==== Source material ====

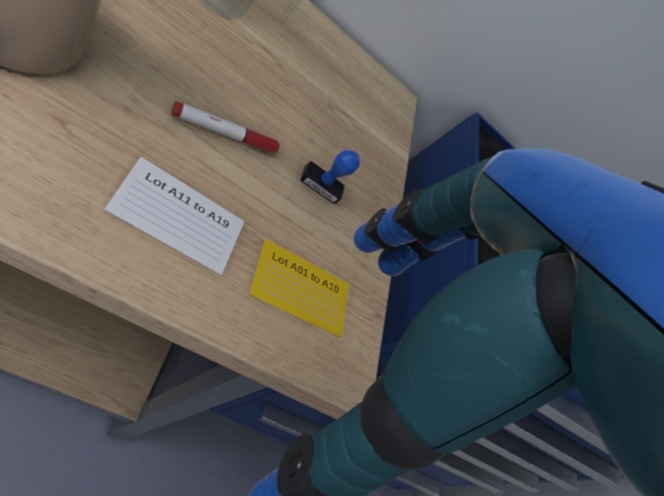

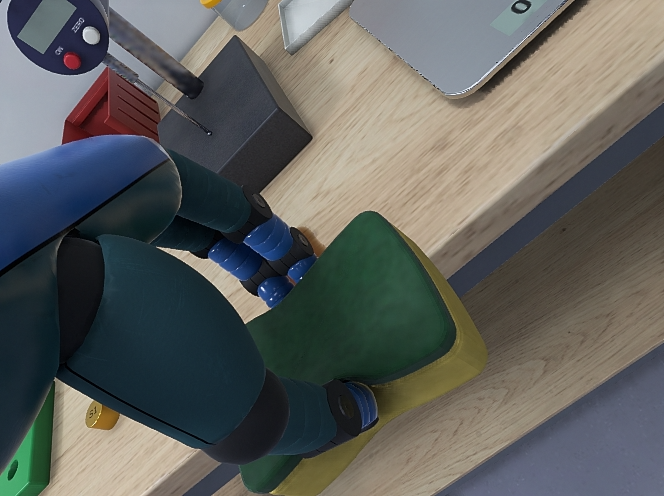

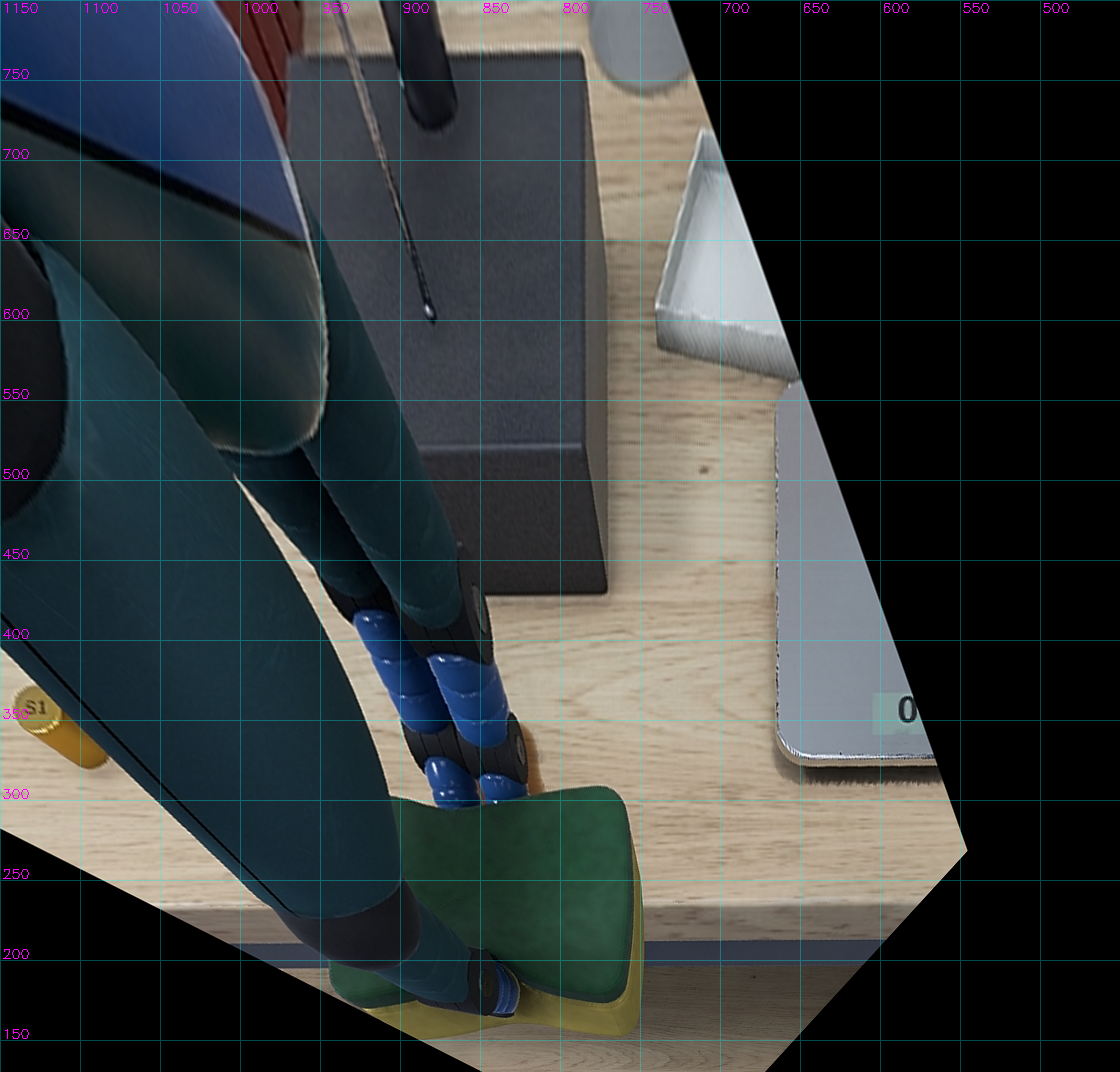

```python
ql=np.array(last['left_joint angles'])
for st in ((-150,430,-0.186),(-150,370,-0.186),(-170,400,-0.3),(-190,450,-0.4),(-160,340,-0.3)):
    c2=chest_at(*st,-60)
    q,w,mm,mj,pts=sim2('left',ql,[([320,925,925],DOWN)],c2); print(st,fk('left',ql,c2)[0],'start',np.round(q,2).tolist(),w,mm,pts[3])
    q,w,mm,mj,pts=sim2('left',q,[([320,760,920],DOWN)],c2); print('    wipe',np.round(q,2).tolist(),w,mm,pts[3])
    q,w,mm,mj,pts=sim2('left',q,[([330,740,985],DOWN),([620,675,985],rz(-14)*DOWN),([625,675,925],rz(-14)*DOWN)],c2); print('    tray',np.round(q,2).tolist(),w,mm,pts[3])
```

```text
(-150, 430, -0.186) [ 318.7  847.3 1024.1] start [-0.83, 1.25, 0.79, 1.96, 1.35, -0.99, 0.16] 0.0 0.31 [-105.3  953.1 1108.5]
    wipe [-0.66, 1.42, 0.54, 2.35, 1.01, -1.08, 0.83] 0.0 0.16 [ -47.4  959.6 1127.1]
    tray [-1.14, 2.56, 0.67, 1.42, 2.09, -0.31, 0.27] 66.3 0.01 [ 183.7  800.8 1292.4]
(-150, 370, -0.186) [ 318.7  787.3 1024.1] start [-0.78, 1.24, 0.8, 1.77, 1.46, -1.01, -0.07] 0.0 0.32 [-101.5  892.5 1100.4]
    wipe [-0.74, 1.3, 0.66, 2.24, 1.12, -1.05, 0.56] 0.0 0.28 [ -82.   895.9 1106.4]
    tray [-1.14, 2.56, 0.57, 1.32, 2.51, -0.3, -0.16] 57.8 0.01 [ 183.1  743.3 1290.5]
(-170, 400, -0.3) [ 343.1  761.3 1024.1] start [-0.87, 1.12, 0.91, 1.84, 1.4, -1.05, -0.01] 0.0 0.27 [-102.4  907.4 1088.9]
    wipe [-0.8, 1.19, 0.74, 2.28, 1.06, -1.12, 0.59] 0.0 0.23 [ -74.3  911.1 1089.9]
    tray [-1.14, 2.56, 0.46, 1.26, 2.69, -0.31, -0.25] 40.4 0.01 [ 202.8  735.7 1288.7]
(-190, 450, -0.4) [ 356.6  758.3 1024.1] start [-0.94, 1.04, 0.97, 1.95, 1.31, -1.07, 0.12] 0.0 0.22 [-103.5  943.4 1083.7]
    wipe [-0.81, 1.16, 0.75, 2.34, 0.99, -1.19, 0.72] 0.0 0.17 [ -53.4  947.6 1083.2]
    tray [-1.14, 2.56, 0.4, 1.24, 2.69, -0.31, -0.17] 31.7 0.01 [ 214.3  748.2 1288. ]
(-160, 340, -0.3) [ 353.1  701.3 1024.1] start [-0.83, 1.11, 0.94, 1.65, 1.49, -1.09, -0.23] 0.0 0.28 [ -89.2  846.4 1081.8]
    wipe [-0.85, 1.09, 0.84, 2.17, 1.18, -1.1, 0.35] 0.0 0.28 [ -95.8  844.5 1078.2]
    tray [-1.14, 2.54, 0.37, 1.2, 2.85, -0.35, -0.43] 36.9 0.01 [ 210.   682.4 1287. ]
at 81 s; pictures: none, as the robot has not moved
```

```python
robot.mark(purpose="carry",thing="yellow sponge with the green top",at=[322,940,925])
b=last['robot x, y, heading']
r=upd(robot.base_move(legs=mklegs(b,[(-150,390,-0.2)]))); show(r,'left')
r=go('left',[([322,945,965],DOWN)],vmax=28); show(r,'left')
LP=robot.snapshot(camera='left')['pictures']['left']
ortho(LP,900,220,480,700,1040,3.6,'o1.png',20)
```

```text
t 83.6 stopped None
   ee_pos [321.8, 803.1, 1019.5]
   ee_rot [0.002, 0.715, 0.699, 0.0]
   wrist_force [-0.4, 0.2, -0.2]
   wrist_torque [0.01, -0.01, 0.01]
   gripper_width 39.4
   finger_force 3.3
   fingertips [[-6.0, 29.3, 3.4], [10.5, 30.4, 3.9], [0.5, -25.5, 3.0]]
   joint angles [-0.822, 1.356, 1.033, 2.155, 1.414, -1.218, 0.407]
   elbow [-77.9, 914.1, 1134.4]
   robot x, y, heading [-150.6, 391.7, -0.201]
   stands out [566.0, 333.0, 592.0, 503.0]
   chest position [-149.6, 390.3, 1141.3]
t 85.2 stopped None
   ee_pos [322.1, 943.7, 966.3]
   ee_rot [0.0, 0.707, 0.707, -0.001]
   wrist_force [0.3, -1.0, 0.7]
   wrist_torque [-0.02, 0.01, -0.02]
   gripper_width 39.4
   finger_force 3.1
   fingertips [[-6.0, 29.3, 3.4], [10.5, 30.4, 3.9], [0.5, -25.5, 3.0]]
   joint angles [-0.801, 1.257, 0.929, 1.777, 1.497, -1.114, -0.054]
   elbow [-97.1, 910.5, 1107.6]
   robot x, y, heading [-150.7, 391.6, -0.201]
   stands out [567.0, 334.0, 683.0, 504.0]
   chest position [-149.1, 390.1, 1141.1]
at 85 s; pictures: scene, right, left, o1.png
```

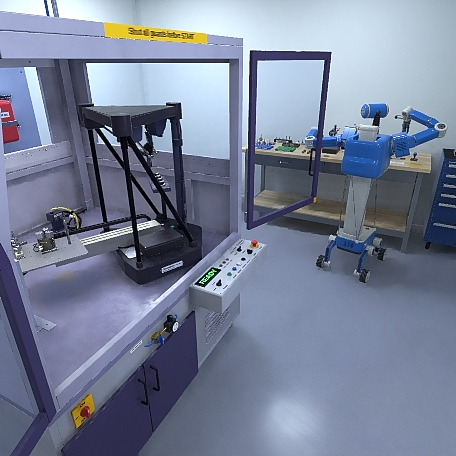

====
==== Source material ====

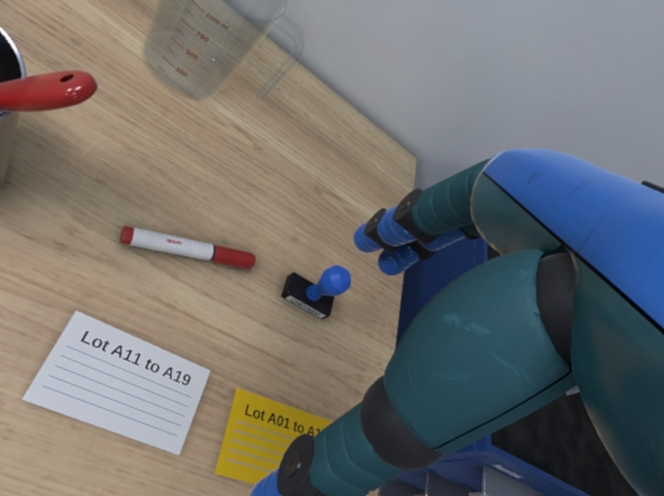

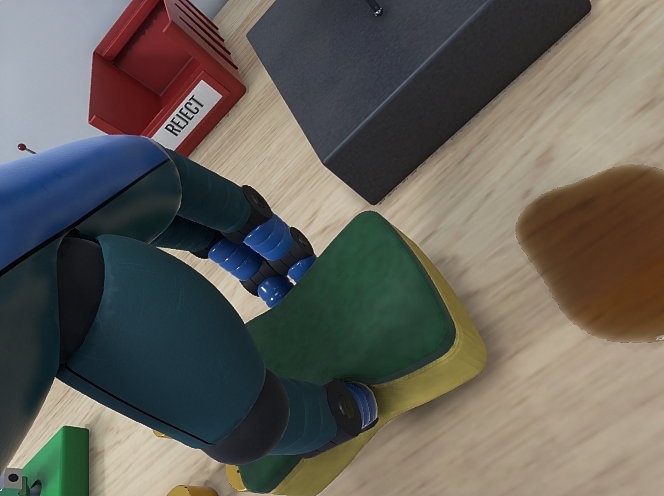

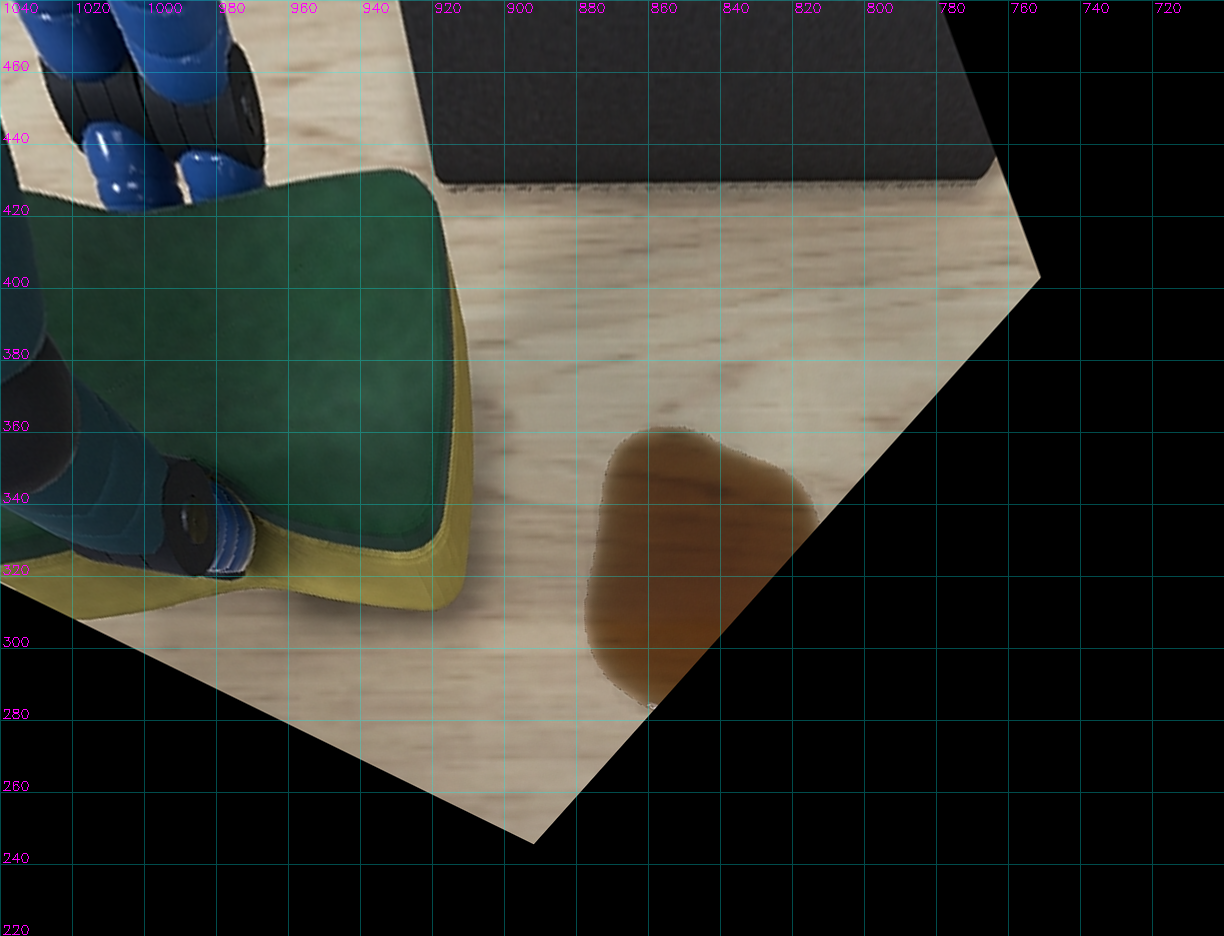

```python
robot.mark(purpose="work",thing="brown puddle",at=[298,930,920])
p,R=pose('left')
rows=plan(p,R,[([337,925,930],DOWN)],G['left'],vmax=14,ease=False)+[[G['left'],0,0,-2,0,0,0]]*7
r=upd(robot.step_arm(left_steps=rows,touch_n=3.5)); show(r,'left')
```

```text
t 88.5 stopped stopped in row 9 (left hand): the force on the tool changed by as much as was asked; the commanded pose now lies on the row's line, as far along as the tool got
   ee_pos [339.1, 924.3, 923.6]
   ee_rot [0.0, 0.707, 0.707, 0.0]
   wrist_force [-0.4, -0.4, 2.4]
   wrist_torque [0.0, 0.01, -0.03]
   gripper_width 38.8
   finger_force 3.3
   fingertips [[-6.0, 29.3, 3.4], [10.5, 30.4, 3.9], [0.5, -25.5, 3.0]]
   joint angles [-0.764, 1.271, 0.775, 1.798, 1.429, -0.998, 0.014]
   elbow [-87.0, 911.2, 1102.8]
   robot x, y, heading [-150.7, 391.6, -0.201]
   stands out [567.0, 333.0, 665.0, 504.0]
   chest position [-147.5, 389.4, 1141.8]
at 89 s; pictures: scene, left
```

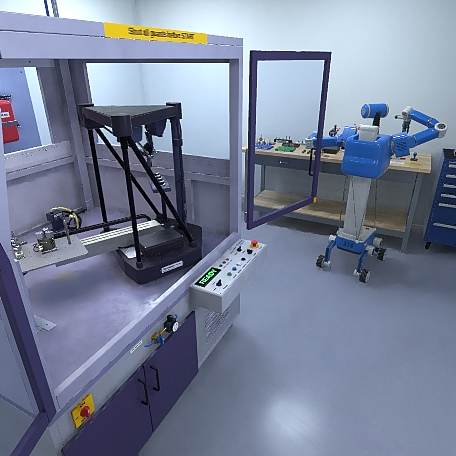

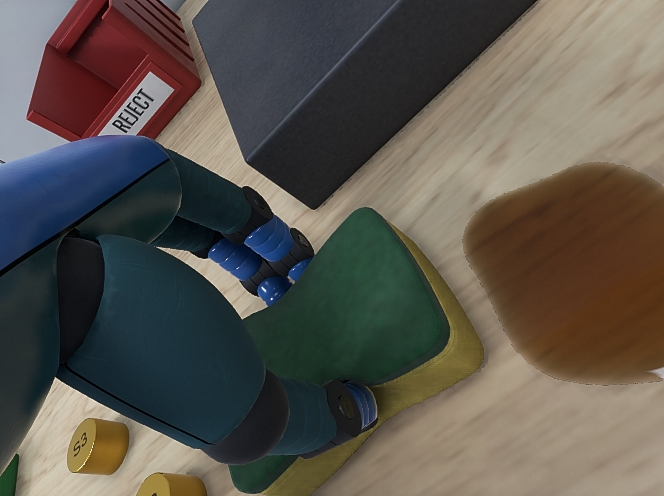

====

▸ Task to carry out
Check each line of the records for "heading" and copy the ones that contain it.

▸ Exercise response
b=last['robot x, y, heading']
   robot x, y, heading [-150.6, 391.7, -0.201]
   robot x, y, heading [-150.7, 391.6, -0.201]
   robot x, y, heading [-150.7, 391.6, -0.201]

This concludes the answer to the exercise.